La Chine a dévoilé la plus grande voiture volante au monde, tandis qu'aux États-Unis, l'inflation a ralenti le mois dernier, selon des informations provenant de plusieurs sources d'information. Simultanément, un chercheur en sécurité de l'IA a quitté son emploi en avertissant que le "monde est en péril", et un Vénézuélien expulsé se réjouit de la possibilité de retourner aux États-Unis. Ces histoires, ainsi qu'un reportage sur l'aéroport de Heathrow, mettent en évidence la diversité des développements de l'actualité mondiale.
Une société aéronautique basée à Shanghai, AutoFlight, a dévoilé le Matrix, la plus grande voiture volante au monde, selon Fox News. Le véhicule a déjà effectué des tests de vol réussis près de Shanghai, marquant une étape importante dans l'économie à basse altitude, qui se concentre sur les vols sur de courtes distances utilisant des avions électriques.
Aux États-Unis, l'inflation a diminué en janvier, l'indice des prix à la consommation ayant augmenté de 2,4 % sur les 12 mois, selon le ministère du Travail, comme le rapporte BBC Business. C'est en baisse par rapport aux 2,7 % du mois précédent et le rythme le plus lent depuis mai. Le recul de l'inflation pourrait conduire à des arguments en faveur d'une baisse des taux d'intérêt. Cependant, certains analystes ont averti que de nouveaux progrès vers l'objectif de 2 % de la Réserve fédérale pourraient stagner.
Parallèlement, un chercheur en sécurité de l'IA, Mrinank Sharma, a démissionné de la société américaine Anthropic avec un avertissement énigmatique selon lequel le "monde est en péril", comme le rapporte BBC Technology. Dans sa lettre de démission, Sharma a évoqué des préoccupations concernant l'IA, les armes biologiques et l'état du monde en général. Il prévoit de se consacrer à l'écriture et à la poésie et de retourner au Royaume-Uni.
Le terminal 5 de l'aéroport de Heathrow n'est pas bondé, selon le directeur de l'aéroport, Thomas Woldbye, qui s'est exprimé lors d'un événement de l'industrie, comme le rapporte BBC Business.
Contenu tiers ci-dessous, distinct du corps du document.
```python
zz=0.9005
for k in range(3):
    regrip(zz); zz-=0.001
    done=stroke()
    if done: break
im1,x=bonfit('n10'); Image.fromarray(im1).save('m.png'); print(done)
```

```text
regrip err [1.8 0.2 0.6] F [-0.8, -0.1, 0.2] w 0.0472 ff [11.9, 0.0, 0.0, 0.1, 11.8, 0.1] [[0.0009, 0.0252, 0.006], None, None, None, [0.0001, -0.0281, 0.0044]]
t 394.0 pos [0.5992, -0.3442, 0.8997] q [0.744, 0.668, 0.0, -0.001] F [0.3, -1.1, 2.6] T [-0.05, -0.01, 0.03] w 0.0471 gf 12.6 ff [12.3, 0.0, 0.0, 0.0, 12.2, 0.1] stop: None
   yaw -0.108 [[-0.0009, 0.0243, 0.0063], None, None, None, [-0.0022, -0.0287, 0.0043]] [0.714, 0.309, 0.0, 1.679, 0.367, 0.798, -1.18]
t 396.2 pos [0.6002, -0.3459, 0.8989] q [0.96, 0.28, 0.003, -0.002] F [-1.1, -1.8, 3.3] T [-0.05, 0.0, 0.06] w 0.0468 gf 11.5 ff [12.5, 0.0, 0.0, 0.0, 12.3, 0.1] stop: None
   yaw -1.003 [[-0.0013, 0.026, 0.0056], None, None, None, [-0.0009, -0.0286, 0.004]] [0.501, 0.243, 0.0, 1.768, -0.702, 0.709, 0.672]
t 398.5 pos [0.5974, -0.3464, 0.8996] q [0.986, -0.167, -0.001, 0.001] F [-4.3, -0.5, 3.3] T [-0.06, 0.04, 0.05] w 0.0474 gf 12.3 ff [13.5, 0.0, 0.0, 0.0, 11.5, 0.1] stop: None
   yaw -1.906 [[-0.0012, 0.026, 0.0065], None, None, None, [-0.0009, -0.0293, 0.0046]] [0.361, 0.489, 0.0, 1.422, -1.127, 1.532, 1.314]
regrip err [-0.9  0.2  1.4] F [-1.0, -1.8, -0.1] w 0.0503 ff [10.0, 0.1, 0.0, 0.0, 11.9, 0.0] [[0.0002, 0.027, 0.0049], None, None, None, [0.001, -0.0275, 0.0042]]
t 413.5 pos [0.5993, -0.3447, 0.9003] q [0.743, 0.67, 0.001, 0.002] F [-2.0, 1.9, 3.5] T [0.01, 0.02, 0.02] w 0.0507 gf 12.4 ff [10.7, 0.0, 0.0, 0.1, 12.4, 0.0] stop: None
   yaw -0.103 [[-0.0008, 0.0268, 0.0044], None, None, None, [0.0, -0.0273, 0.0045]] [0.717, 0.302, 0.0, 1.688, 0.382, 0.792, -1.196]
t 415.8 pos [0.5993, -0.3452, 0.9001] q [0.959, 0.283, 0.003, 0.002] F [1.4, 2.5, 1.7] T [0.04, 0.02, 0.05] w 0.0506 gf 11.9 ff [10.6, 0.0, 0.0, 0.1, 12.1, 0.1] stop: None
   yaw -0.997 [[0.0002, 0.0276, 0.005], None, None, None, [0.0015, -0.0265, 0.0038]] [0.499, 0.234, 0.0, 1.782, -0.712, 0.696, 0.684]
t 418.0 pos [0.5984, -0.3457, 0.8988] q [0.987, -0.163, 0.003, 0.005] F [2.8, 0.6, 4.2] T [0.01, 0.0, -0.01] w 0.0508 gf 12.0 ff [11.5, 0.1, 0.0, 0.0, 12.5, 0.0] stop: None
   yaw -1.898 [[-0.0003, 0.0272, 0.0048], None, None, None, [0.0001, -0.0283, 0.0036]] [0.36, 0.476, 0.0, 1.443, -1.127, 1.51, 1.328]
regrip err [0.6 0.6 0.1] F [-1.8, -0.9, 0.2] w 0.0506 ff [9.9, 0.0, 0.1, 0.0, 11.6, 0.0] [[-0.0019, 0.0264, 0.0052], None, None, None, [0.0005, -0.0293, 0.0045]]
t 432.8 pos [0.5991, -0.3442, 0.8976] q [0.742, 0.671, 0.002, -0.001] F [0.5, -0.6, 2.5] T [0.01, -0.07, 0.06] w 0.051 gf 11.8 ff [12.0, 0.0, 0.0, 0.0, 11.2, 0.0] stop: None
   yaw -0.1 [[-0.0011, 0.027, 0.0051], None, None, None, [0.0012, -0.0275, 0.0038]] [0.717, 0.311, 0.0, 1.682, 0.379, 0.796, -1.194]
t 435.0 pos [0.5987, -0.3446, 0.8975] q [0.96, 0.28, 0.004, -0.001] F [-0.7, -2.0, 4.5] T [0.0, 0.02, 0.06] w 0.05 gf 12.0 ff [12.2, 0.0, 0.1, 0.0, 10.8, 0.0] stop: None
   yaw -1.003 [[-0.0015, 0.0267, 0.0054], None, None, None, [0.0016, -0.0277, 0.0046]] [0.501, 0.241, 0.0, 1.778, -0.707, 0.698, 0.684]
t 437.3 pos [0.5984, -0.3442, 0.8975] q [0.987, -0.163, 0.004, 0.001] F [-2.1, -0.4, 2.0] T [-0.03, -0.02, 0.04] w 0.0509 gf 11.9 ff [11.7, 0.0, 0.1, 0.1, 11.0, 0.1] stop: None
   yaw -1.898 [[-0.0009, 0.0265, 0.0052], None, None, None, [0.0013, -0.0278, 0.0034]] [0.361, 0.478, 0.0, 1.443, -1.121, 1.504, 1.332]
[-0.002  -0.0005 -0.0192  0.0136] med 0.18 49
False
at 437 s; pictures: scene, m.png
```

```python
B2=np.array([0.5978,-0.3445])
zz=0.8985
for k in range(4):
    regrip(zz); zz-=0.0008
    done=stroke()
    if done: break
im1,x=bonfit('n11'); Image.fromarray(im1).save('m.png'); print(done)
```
Woldbye a déclaré que les gens se trouvaient simplement au "mauvais endroit", ce qui donnait une impression de surpeuplement.
Un juge fédéral américain a ordonné que certains Vénézuéliens envoyés par l'administration Trump dans une prison tristement célèbre au Salvador soient autorisés à retourner aux États-Unis, selon The Guardian. Luis Muñoz Pinto, l'un des expulsés, s'est réjoui de la possibilité de blanchir son nom, mais a également exprimé sa crainte de revivre son calvaire.